On Tuesday, Councilman Curt Skoog, after consulting with Gerlach, told the 41 Action News I-Team that he will file to run for mayor in the next few days.

"Carl's leadership has been key to what Overland Park has become," said Skoog, who represents the city's second ward. "Once he made the decision that he wasn't going to run, it was important to me to have insight from him."

Skoog's peers recently chose him to serve as council president.

In December 2019, Dr. Faris Farassati, who represents the city’s fifth ward on the Overland Park City Council, announced his intention to run for mayor in 2021.

Skoog and Farassati have clashed on issues, such as tax incentives for private businesses to either expand or locate in Overland Park.

Skoog has generally supported those incentives while Farassati has opposed them.

Additionally, the two men have different takes on the city's response to the 2018 fatal shooting of John Albers.

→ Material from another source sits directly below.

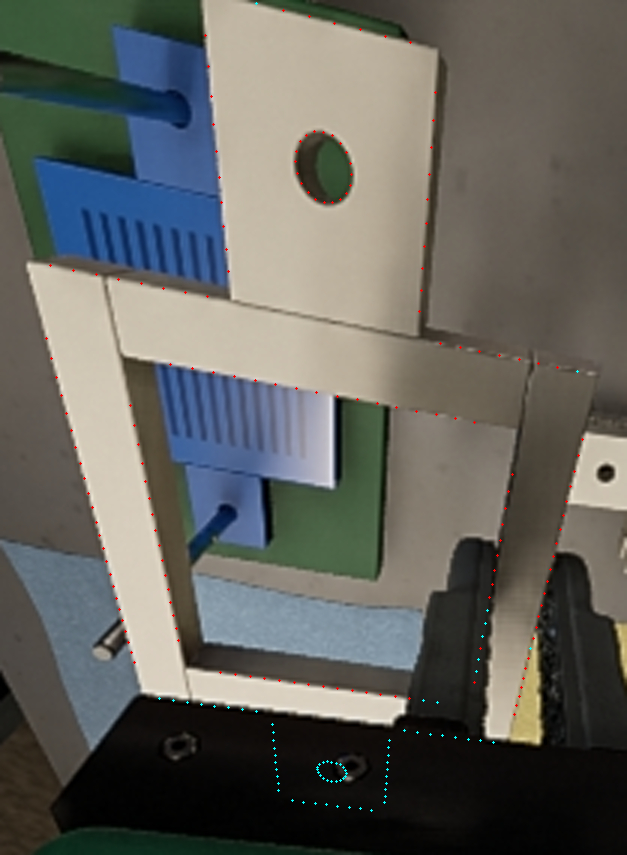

Recently, 41 Action News filed suit against the city of Overland Park to get the Johnson County Officer Involved Shooting Investigation Team (OISIT) report on the incident.

The Kansas City Star also is suing the city to get the separation agreement between the Overland Park Police Department and Officer Clayton Jenison, who fatally shot Albers.

As the I-Team first reported in June, the city paid Jenison $70,000 to resign.

Additionally, the FBI has an ongoing civil rights investigation into the deadly shooting.

"Enhanced transparency and accountability would be the solution and the treatment for issues like this," Farassati said.

Skoog noted the city released a binder of documents in the Albers' case this past August.

"I think the idea that Overland Park has not been transparent is incomplete," Skoog said.

He also said the city doesn't plan to release the documents their attorneys claim are privileged, including the OISIT report, unless ordered to do so by the court.

Gerlach, 66, was elected as mayor in 2005 and ran unopposed in the following two elections before facing his first challenger, Charlotte O'Hara, in 2017. Gerlach handily won re-election with 63% of the vote.

Before his election as mayor, Gerlach served for 10 years on the Overland Park City Council.

Currently, Gerlach also serves on the boards of AdventHealth Shawnee Mission, Mid-America Technology Inc. and the Johnson County Community College Foundation.

It's unclear if candidates other than Farassati and Skoog will file to run for mayor. The filing deadline is in June.